図面のミスなのかも知れませんが、玄関収納の記載がありません。

とはいえ、もしも玄関収納があったとはいえ、この窓ばかりの玄関では、カウンタータイプの下駄箱を設置するくらいのことしかできません。

家族で住むには、圧倒的に収納不足です。

LDK

家族が集うLDKですが、気になる点が山積しています。

まずは、南側にガレージのある間取りのため、LDKへの日照がほとんど期待できません。

家中で一番暗い場所と言ってもいいかもしれません。

また、ガレージに面しているため、排気ガスの影響もあり、晴れた日だから窓を開けて気持ちの良い陽光や風を採り込みたい、といったことはできそうにありません。

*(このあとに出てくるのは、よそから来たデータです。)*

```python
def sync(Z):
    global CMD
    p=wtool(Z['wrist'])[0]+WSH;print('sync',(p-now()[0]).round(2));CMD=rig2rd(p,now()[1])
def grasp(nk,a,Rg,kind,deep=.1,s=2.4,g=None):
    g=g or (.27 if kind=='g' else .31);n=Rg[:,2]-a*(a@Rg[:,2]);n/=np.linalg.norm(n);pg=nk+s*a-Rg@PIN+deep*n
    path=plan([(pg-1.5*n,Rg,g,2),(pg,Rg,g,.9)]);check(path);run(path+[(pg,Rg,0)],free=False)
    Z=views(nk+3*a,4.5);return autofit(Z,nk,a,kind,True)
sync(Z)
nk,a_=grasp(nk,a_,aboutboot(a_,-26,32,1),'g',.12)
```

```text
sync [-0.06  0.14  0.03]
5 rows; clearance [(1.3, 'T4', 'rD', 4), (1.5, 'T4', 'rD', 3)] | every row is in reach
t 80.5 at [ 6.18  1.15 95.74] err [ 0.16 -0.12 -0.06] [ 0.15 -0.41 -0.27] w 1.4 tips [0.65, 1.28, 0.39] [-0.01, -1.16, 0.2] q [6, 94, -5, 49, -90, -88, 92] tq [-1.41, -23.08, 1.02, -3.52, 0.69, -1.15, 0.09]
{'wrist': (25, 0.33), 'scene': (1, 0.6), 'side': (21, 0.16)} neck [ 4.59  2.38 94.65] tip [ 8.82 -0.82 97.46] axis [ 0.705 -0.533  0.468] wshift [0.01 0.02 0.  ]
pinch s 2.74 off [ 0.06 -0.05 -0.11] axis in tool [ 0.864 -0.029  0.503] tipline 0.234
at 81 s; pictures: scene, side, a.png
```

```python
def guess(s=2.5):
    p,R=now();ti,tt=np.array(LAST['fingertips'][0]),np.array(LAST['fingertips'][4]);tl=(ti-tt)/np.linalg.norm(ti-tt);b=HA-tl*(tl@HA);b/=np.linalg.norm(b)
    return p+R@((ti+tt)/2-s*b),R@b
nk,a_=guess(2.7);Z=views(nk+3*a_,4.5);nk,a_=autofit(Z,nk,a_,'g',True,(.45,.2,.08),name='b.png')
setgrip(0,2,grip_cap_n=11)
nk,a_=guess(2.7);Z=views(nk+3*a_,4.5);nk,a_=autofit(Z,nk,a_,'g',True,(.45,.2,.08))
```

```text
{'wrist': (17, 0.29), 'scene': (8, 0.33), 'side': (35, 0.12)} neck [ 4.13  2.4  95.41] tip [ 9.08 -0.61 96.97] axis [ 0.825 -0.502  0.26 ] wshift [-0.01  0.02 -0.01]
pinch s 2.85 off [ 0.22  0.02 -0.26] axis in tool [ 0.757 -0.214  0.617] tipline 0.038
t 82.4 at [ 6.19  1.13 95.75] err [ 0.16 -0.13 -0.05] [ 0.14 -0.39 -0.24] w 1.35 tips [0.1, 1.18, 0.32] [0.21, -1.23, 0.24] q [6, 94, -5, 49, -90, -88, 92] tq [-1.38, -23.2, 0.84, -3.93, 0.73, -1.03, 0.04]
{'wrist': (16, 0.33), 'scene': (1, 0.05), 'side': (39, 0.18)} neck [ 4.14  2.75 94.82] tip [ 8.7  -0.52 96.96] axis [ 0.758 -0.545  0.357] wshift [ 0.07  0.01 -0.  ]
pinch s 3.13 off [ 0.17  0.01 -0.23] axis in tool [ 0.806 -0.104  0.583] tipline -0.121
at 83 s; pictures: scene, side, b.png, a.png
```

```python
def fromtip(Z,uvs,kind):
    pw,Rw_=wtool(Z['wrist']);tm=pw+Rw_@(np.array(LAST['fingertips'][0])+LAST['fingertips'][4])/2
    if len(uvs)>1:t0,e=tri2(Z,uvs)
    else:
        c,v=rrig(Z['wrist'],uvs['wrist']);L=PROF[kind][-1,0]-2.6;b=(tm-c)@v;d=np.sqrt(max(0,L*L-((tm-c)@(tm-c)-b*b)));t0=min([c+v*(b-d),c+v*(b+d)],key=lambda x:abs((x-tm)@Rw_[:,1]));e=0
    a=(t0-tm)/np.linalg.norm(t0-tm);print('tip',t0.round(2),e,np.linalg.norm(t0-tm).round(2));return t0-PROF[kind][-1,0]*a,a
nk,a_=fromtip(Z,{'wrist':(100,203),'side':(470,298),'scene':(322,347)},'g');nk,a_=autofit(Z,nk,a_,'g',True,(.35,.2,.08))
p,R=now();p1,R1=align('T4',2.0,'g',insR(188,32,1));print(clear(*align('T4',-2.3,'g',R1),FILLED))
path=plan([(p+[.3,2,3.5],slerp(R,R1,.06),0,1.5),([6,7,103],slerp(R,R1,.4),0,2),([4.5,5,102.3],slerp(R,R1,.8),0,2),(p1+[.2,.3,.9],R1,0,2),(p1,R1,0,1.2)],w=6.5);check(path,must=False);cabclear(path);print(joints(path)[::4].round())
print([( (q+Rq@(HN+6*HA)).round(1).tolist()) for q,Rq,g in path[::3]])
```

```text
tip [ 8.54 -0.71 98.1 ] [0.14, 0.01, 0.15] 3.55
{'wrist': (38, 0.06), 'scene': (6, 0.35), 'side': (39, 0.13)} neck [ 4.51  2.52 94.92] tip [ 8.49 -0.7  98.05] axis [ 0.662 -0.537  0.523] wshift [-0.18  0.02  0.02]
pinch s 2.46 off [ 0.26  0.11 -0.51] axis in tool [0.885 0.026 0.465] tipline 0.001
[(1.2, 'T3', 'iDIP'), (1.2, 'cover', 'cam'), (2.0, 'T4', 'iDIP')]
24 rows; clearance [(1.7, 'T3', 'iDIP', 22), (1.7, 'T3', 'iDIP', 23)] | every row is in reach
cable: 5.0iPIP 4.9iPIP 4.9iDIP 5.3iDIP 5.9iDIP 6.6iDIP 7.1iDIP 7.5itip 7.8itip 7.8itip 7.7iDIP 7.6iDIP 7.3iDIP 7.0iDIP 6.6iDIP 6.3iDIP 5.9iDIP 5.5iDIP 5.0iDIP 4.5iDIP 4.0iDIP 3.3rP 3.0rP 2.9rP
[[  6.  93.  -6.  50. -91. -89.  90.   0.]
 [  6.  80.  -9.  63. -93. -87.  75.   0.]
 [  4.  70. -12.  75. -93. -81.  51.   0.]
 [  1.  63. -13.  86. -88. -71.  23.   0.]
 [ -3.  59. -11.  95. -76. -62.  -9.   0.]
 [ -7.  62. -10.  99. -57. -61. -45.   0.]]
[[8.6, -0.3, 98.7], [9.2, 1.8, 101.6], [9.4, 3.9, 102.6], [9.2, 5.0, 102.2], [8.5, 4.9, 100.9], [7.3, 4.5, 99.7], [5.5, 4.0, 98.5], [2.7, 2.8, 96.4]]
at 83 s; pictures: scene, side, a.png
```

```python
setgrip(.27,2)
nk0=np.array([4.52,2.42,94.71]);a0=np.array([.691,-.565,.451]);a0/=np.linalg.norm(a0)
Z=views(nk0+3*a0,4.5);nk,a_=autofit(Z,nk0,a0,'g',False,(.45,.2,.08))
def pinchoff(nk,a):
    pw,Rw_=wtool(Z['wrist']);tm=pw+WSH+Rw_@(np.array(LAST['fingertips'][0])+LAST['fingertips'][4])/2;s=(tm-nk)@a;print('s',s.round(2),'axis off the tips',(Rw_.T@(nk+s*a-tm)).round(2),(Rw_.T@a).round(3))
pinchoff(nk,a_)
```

窓を開けた瞬間、排気ガスの匂いや、タイヤのゴムの匂いなどが室内に流れ込んでくるイメージです。

また、キッチンのガスコンロの所には、変なカタチの壁が設けられており、使い勝手が悪そうです。

さらに、TVの置き場が見当たりません。

水廻りと隣接しているのは使い勝手が良さそうですが、それ以外の点では、ほとんど良い点が見当たりません。

洗面所

洗面所は、広さは充分ですが、洗濯かごやタオル類等の備品を置くスペースが不足しています。

2階廊下

2階廊下は、無駄に広さがあります。

このスペースのいくらかを、居室や物干場等に振り分けられたら、もっと機能的になる気がします。

洋間収納

上図の2階洋間における収納面積は、各部屋1.5畳ずつ確保されており、収納量としては充分なのですが、コストダウンを図ったのか、扉が1畳分しか開かない設計になっています。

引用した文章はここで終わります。